"Yo cerré la puerta de la celda con llaves y cerrojos y, andando sin ruido, fui a entreabrir el blanco mosquitero con que se velaba"
SONATA DE ESTÍO.
MEMORIAS DEL MARQUÉS DE BRADOMÍN (4)
MEMORIAS DEL MARQUÉS DE BRADOMÍN (4)
El desembarco en Veracruz coincide con las primeras luces del amanecer. El Marqués intenta justificar la prodigalidad de su corazón. El recuerdo de la sonrisa gloriosa de Lilí resurge aumentado en los labios de la Niña Chole.
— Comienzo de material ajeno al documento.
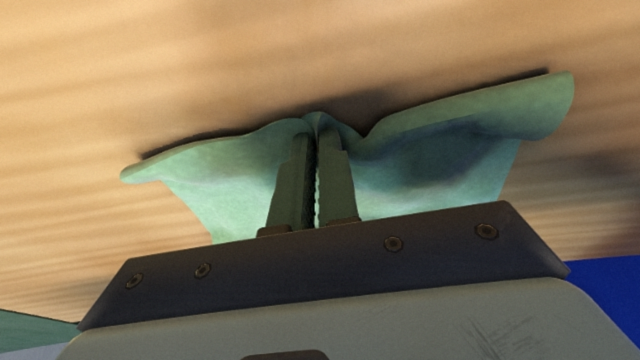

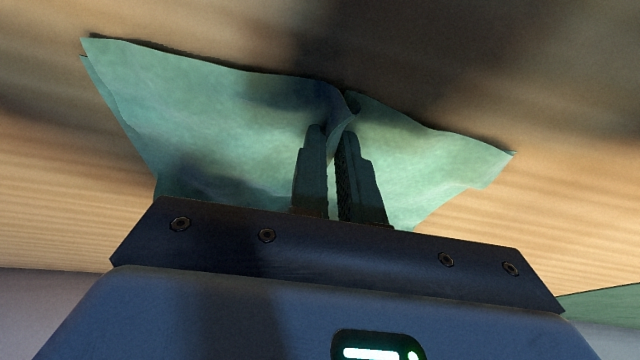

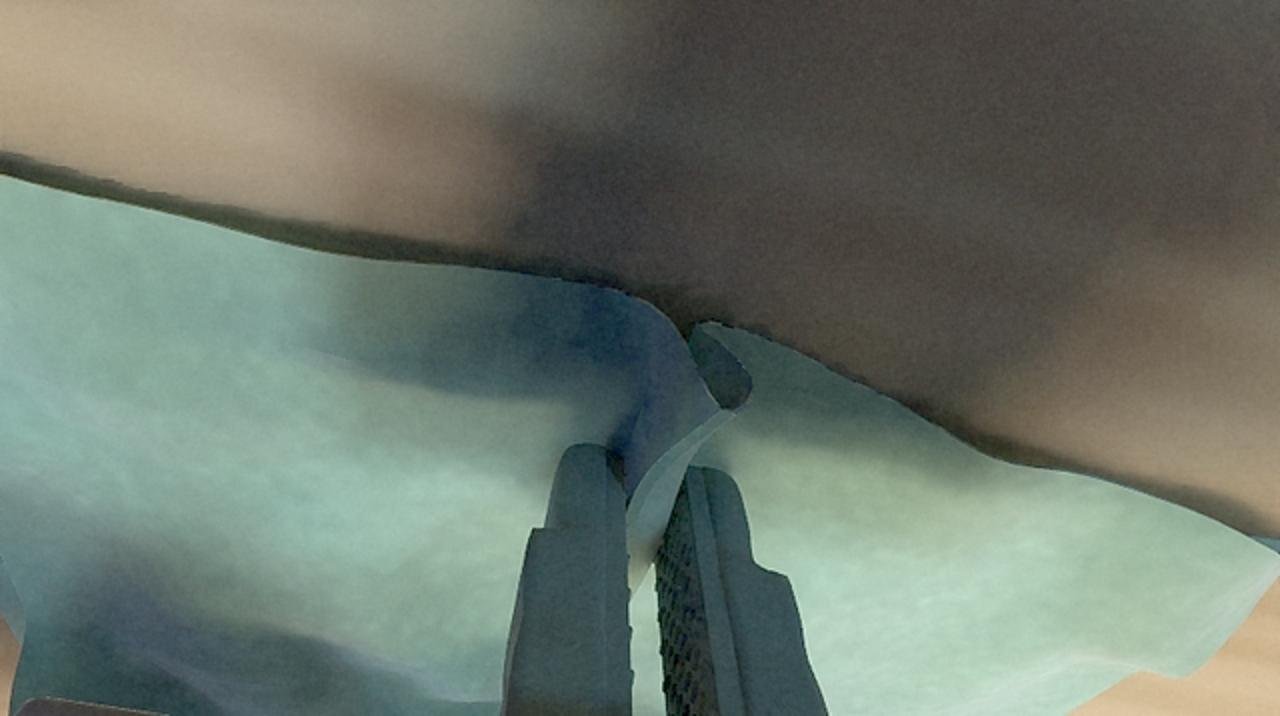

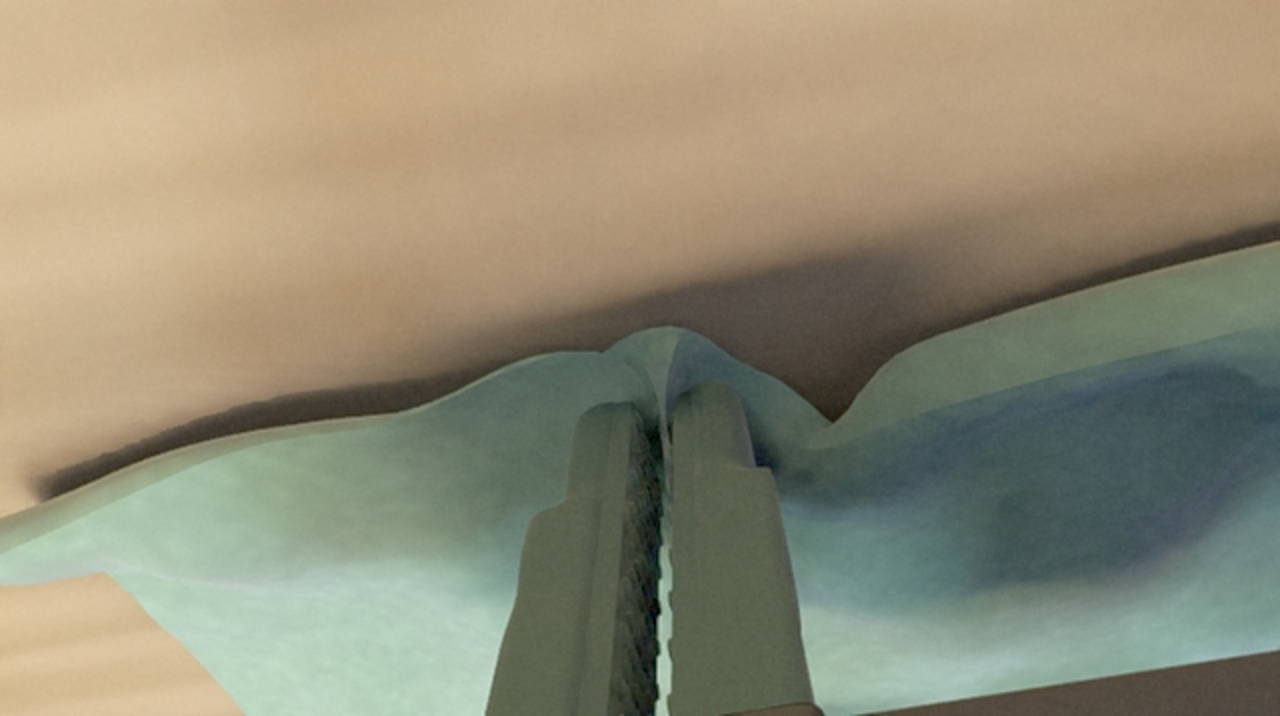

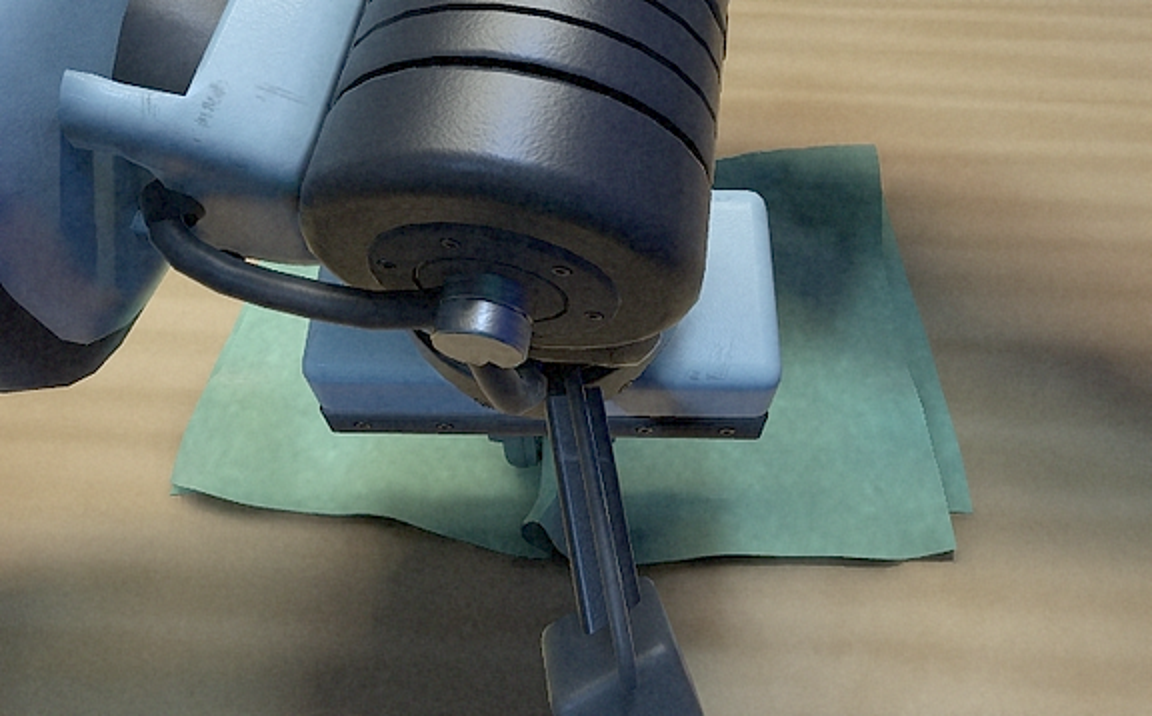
Bradomín busca semejanzas en los mártires que también sufrían el acoso del diablo: “Pasé por el mundo como un santo caído de su altar y descalabrado”, a pesar de su intento por equiparar su valentía con los soberbios conquistadores antiguos, hay otro detalle que nos indica que la voluntad del autor es rebajar la categoría del linaje del Marqués con el objeto de que la conquista de la Niña Chole sea más valorada: “Por aquella playa de dorada arena subimos a la par, la Niña Chole entre un cortejo de criados indios, yo precedido de mi esclavo negro”. La situación de partida para la narración del proceso de seducción sentimental de la Niña Chole comienza -de este modo- con Bradomín descabalgado de su pedestal; desde un pretendido desnivel social, pero su valor probado en la lucha y una manifiesta incapacidad para el compromiso: como un conquistador que siente “terror de amar”. Lo dice ahora, desde su caballera tonsurada por “la nieve de tantos inviernos que cayó sin deshelarse sobre mi cabeza” y recordando los abanicazos de los negros pajarracos que enlutaban el sol de aquella playa dorada al alzar el vuelo.
En Veracruz reúne una escolta de escopeteros, antiguos bandoleros de lealtad legendaria con el amo que les paga. Junta sus hombres con los criados de la Niña Chole y sitúa su destino, los Llanos de Tixul, en el mismo camino que sigue la dama y que también significa el comienzo del largo camino del asedio a la fortaleza que terminará en rendición y conquista: “Con las manos trémulas le calcé el espolín”, mientras ella le ruega que se detenga en los umbrales porque él le besa “el pie con apasionado rendimiento”. Dice Paco Umbral con relación al atractivo de los pies: “Los pies de la mujer, asimismo, por distantes del corazón, de la cabeza, de los ojos, son un territorio remoto que el amante puede adorar, pensando en la amada como en una deidad lejana. El amor se nutre de lejanía, come lejanías, y empezar a adorar a una mujer por los pies es iniciar un largo viaje”.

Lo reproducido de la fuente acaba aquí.